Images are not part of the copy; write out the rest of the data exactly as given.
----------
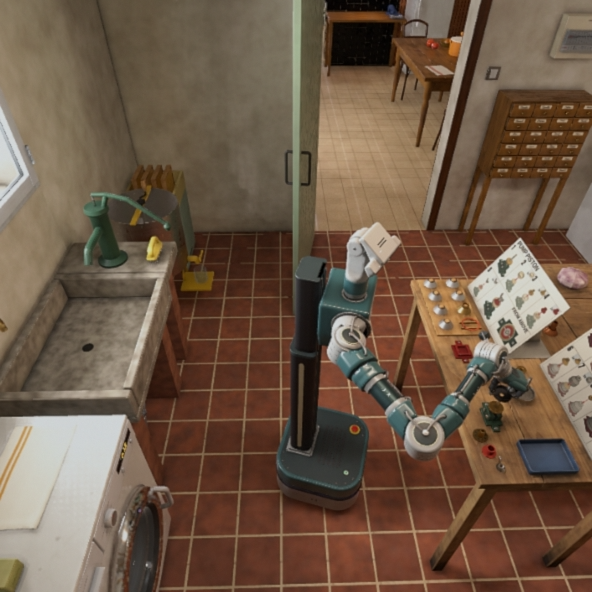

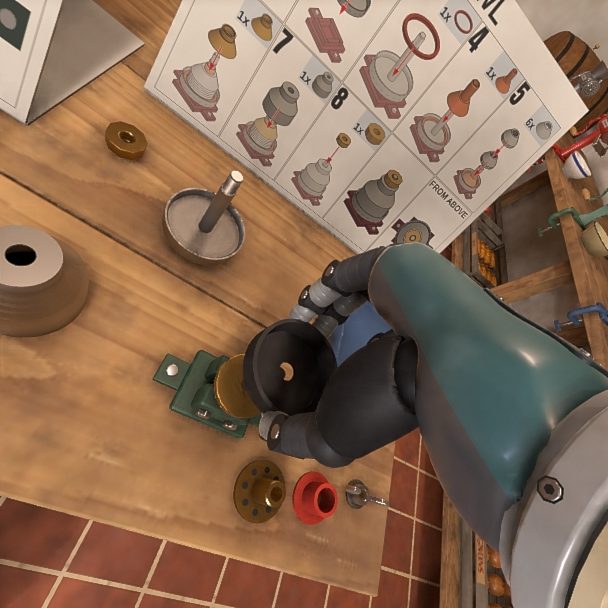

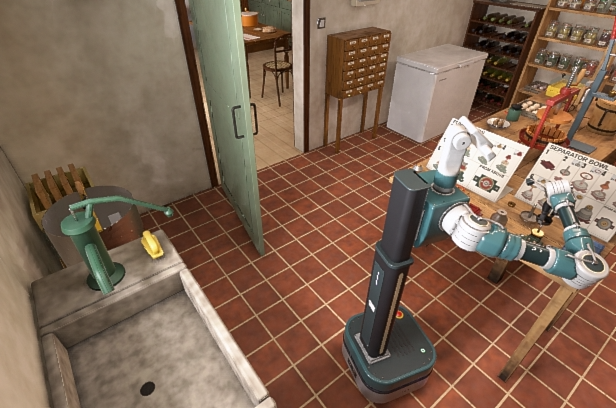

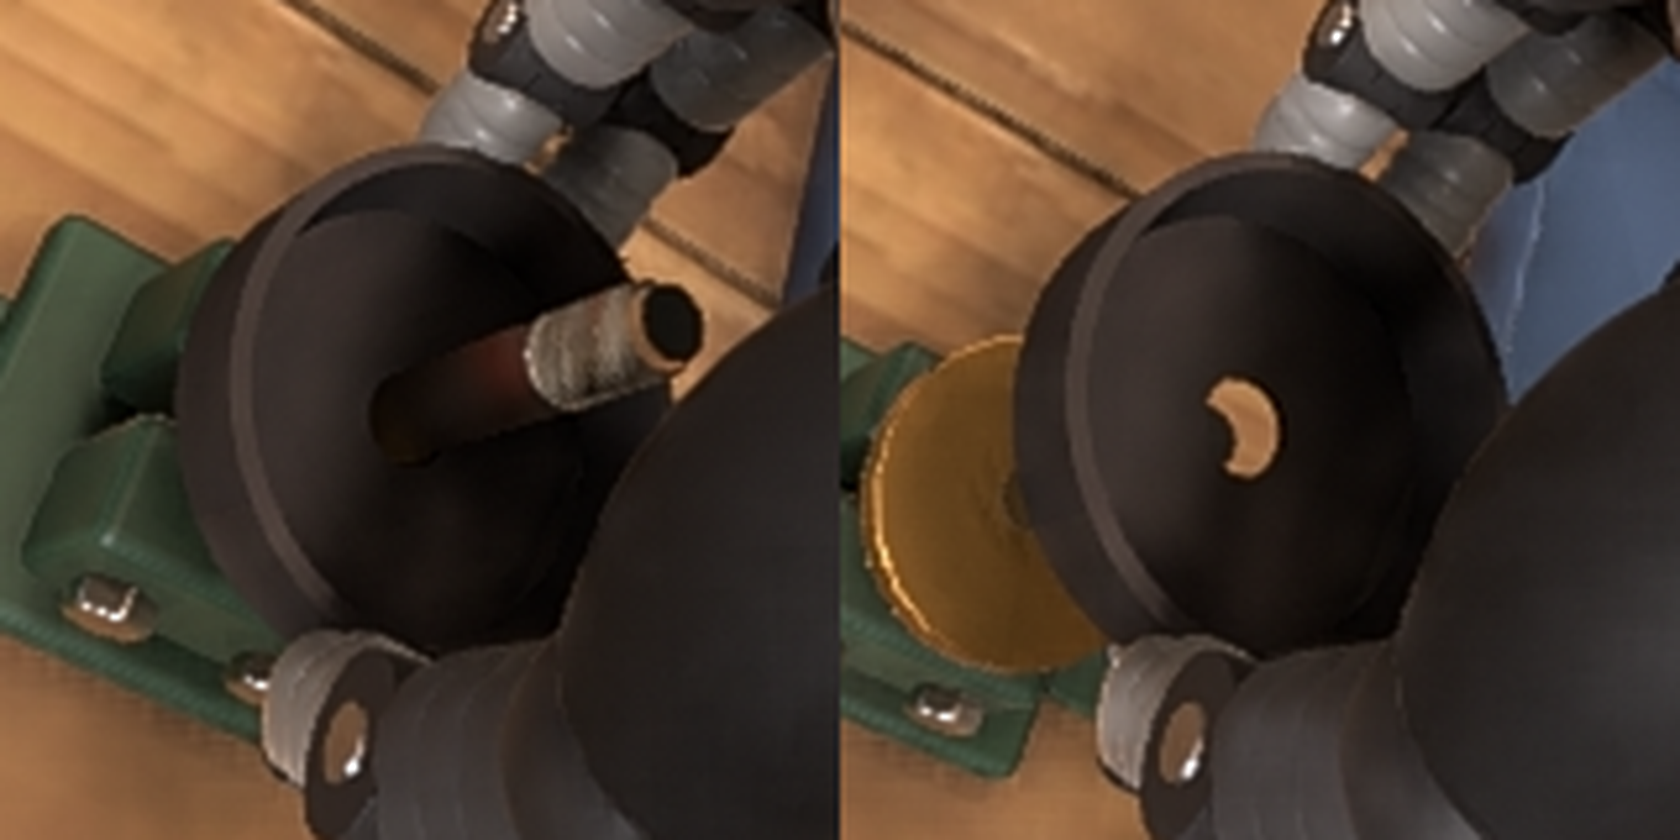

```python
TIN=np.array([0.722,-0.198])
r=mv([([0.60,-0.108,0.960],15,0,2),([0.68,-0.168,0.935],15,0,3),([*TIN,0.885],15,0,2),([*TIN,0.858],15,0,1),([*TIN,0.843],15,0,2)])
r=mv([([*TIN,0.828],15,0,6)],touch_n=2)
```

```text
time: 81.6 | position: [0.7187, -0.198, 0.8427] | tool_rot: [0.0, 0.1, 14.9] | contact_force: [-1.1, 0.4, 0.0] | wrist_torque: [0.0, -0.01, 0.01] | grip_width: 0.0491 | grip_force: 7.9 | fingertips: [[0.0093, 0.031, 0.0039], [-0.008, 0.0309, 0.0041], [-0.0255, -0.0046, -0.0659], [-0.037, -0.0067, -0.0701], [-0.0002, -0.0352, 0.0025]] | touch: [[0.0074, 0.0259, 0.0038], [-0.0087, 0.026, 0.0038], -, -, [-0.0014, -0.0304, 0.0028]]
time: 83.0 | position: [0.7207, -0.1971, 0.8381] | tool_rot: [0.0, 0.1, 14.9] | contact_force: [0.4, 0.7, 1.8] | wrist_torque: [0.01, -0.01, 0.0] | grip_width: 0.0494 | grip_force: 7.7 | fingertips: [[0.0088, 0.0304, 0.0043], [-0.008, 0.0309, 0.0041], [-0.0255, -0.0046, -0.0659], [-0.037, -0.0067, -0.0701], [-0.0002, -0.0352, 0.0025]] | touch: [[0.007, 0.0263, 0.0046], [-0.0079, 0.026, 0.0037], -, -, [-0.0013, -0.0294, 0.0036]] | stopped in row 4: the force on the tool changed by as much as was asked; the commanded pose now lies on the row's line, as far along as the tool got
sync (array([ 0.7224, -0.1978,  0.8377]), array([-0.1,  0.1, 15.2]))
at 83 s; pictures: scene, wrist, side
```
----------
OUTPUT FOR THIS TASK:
```python
TIN=np.array([0.722,-0.198])
r=mv([([0.60,-0.108,0.960],15,0,2),([0.68,-0.168,0.935],15,0,3),([*TIN,0.885],15,0,2),([*TIN,0.858],15,0,1),([*TIN,0.843],15,0,2)])
r=mv([([*TIN,0.828],15,0,6)],touch_n=2)
```

```text
time: 81.6 | position: [0.7187, -0.198, 0.8427] | tool_rot: [0.0, 0.1, 14.9] | contact_force: [-1.1, 0.4, 0.0] | wrist_torque: [0.0, -0.01, 0.01] | grip_width: 0.0491 | grip_force: 7.9 | fingertips: [[0.0093, 0.031, 0.0039], [-0.008, 0.0309, 0.0041], [-0.0255, -0.0046, -0.0659], [-0.037, -0.0067, -0.0701], [-0.0002, -0.0352, 0.0025]] | touch: [[0.0074, 0.0259, 0.0038], [-0.0087, 0.026, 0.0038], -, -, [-0.0014, -0.0304, 0.0028]]
time: 83.0 | position: [0.7207, -0.1971, 0.8381] | tool_rot: [0.0, 0.1, 14.9] | contact_force: [0.4, 0.7, 1.8] | wrist_torque: [0.01, -0.01, 0.0] | grip_width: 0.0494 | grip_force: 7.7 | fingertips: [[0.0088, 0.0304, 0.0043], [-0.008, 0.0309, 0.0041], [-0.0255, -0.0046, -0.0659], [-0.037, -0.0067, -0.0701], [-0.0002, -0.0352, 0.0025]] | touch: [[0.007, 0.0263, 0.0046], [-0.0079, 0.026, 0.0037], -, -, [-0.0013, -0.0294, 0.0036]] | stopped in row 4: the force on the tool changed by as much as was asked; the commanded pose now lies on the row's line, as far along as the tool got
sync (array([ 0.7224, -0.1978,  0.8377]), array([-0.1,  0.1, 15.2]))
at 83 s; pictures: scene, wrist, side
```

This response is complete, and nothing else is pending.